Il livre également une vive attaque contre l'Eglise, et en particulier contre la soif de richesses de celle-ci qui se moque éperdument de l'innocence ou de la culpabilité, du moment que cela lui rapporte. Béatrice sera donc condamnée non pas pour ses fautes, mais pour ses terres.

Il faut dire que Fulci n'y va pas avec le dos de la cuillère en matière d'attaque frontale de l'église qui pille, torture, manigance au nom de son dieu, mais aussi au nom de l'agrandissement de son patrimoine, le tout couvert par une écoeurante morale chrétienne que seuls les pauvres se doivent de suivre, ce qui dans un pays aussi croyant que l'Italie des années 60 n'est pas anodin. Et pourtant, ce film est à l'image de son réalisateur, empli de doutes (Fulci est croyant, mais il se pose des questions ce qui, évidemment, n'est pas fait pour plaire aux caciques du Vatican qui diaboliseront cette œuvre).




Emmené par un Georges Wilson au sommet de son art dans le rôle du terrible Francesco Cenci, entouré de Tomas Millan figure phare du giallo italien et de la superbe Adrienne Larussa (plus jolie que bonne comédienne cependant), photographié avec talent, ou navigue entre colère, répulsion et empathie.

Le film n'est pas pour autant totalement abouti, la faute à : certains passages qui sont franchement datés, notamment dans les moments "érotiques" très très soft qui les rendent mièvres, une interprétation hésitante de la comédienne qui joue Béatrice et des décors extérieurs qui font un peu (un tout petit peu) série télévisée de l'époque.
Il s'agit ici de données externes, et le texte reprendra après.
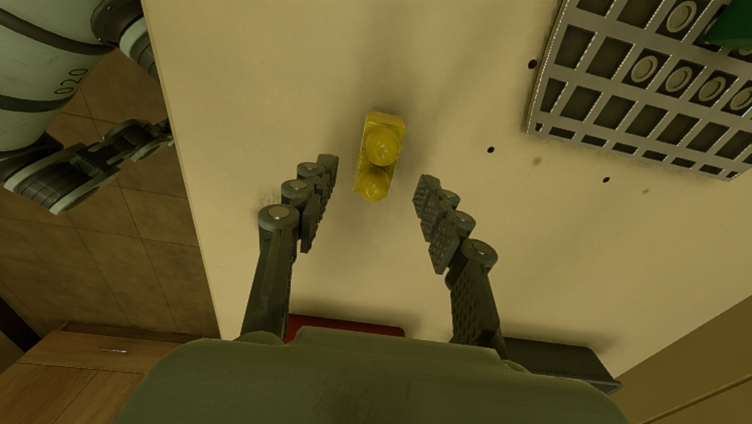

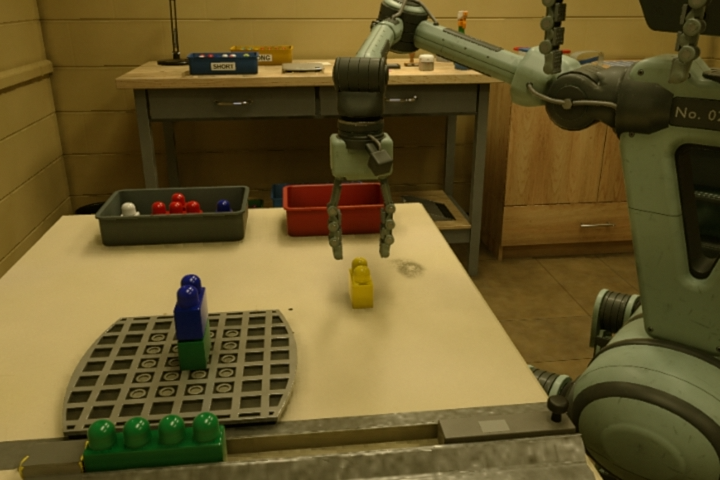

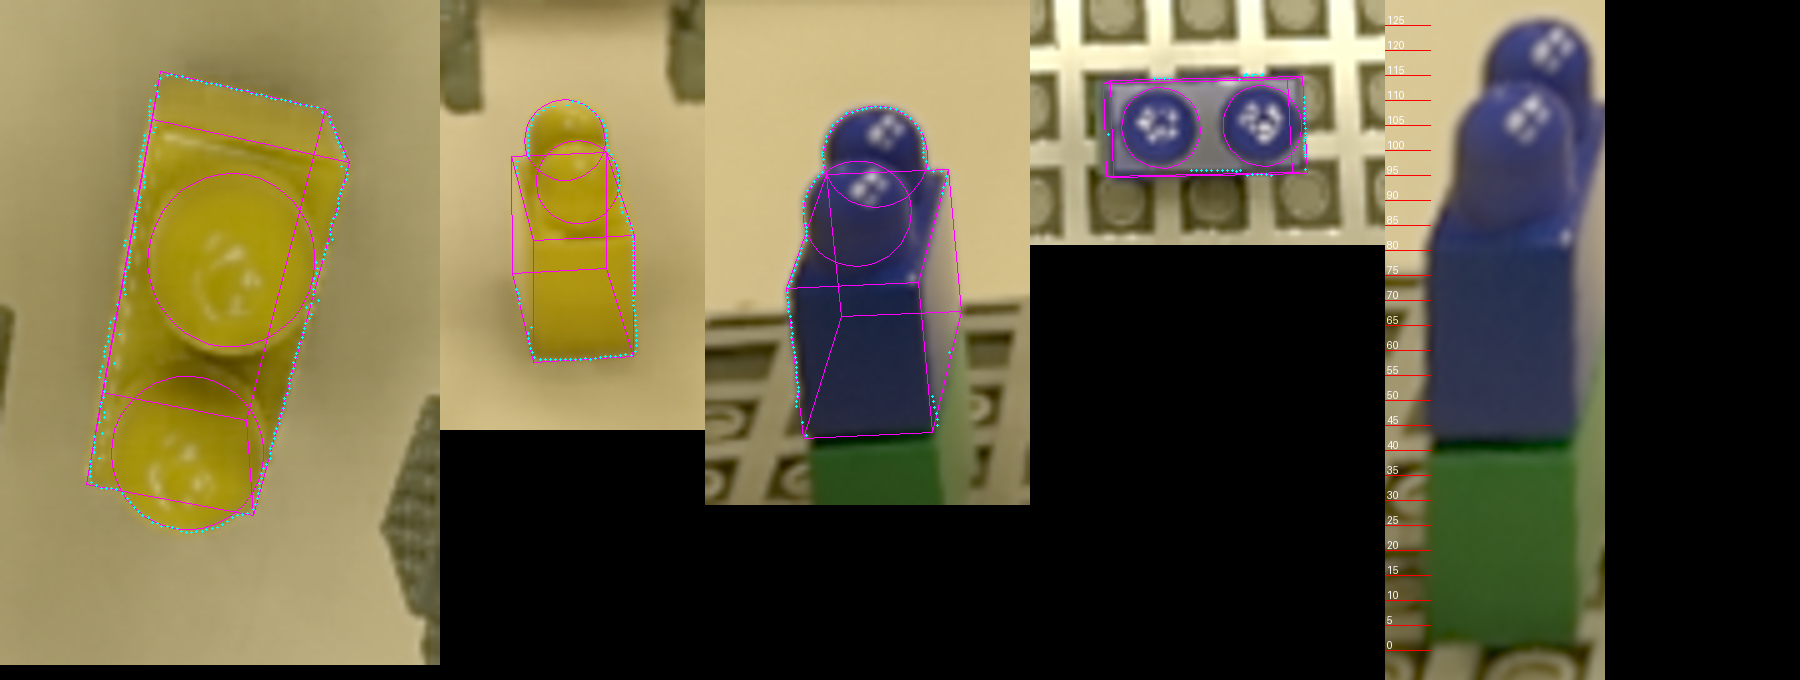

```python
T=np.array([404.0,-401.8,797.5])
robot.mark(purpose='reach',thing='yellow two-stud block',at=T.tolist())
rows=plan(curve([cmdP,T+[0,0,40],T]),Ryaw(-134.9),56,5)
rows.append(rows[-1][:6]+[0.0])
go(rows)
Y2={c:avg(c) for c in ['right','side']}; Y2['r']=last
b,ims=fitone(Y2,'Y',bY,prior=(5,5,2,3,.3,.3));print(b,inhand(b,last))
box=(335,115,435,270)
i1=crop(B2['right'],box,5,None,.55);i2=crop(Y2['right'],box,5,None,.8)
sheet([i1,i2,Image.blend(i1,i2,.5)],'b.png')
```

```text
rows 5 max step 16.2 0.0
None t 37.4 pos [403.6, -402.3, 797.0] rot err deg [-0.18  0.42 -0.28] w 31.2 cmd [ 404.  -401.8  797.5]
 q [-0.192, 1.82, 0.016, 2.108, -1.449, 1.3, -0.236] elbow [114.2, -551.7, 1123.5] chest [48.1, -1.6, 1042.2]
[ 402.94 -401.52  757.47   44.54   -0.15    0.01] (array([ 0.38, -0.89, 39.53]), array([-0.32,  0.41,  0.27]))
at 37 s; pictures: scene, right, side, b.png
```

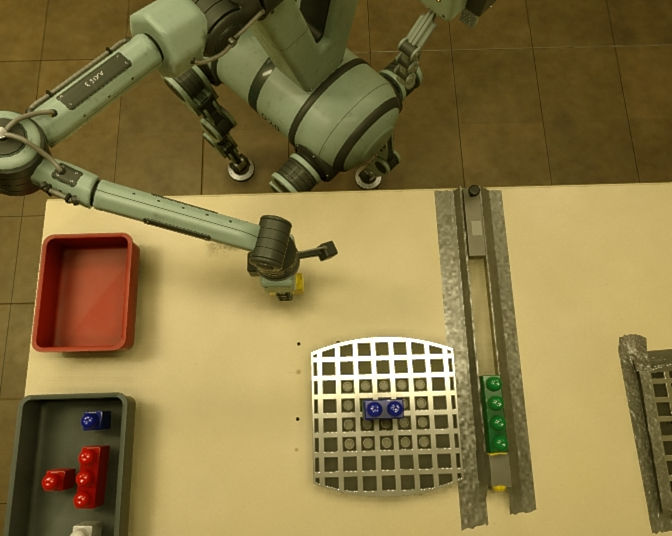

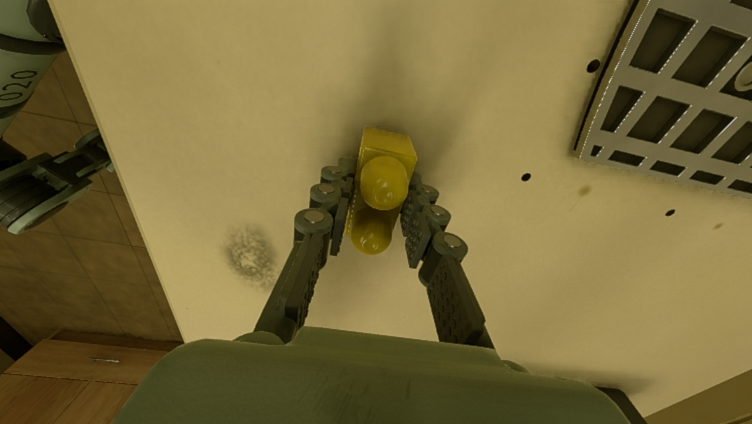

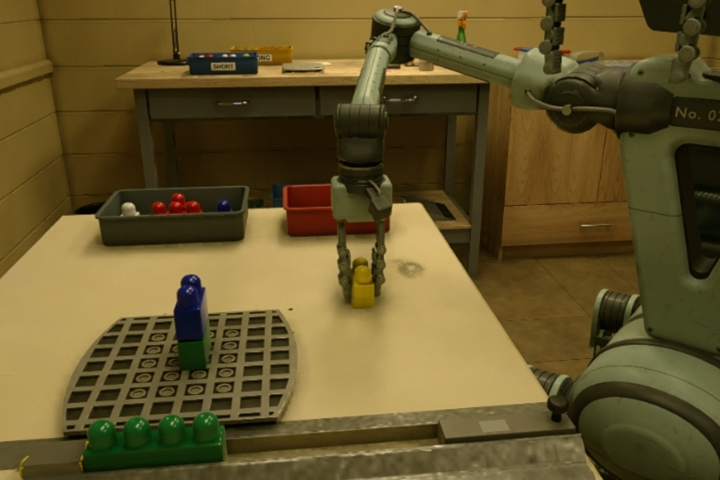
Mais rien de totalement rédhibitoire pour un film brillant, un petit joyau d'une très grande noirceur que les fans de Fulci verront avec grand plaisir et qui devrait permettre aux autres de se faire une autre idée du monsieur.

Un film à la beauté vénéneuse, visuellement magnifique et d'une cruauté rare qui aurait été entièrement réussi sans un excès de pudeur et une actrice principale qui peine à se mettre au niveau de ce petit bijou de noirceur Fulcienne.

Un petit mot sur les bonus de la récente édition de Néo Publishing qui, à eux seuls, valent l'achat du DVD, puisqu'on y retrouve une interview sonore de Lucio Fulci qui retrace sa carrière (où il règle quelques comptes avec Fragasso et Argento… So Fulci !) et une autre où l'on peut y voir un réalisateur visiblement très fatigué physiquement, mais non intellectuellement, nous conter quelques anecdotes sur son métier. Des bonus, une fois n'est pas coutume, excellents, utiles et loin des sempiternels trailer, making-of débiles, autopromotion et j'en passe.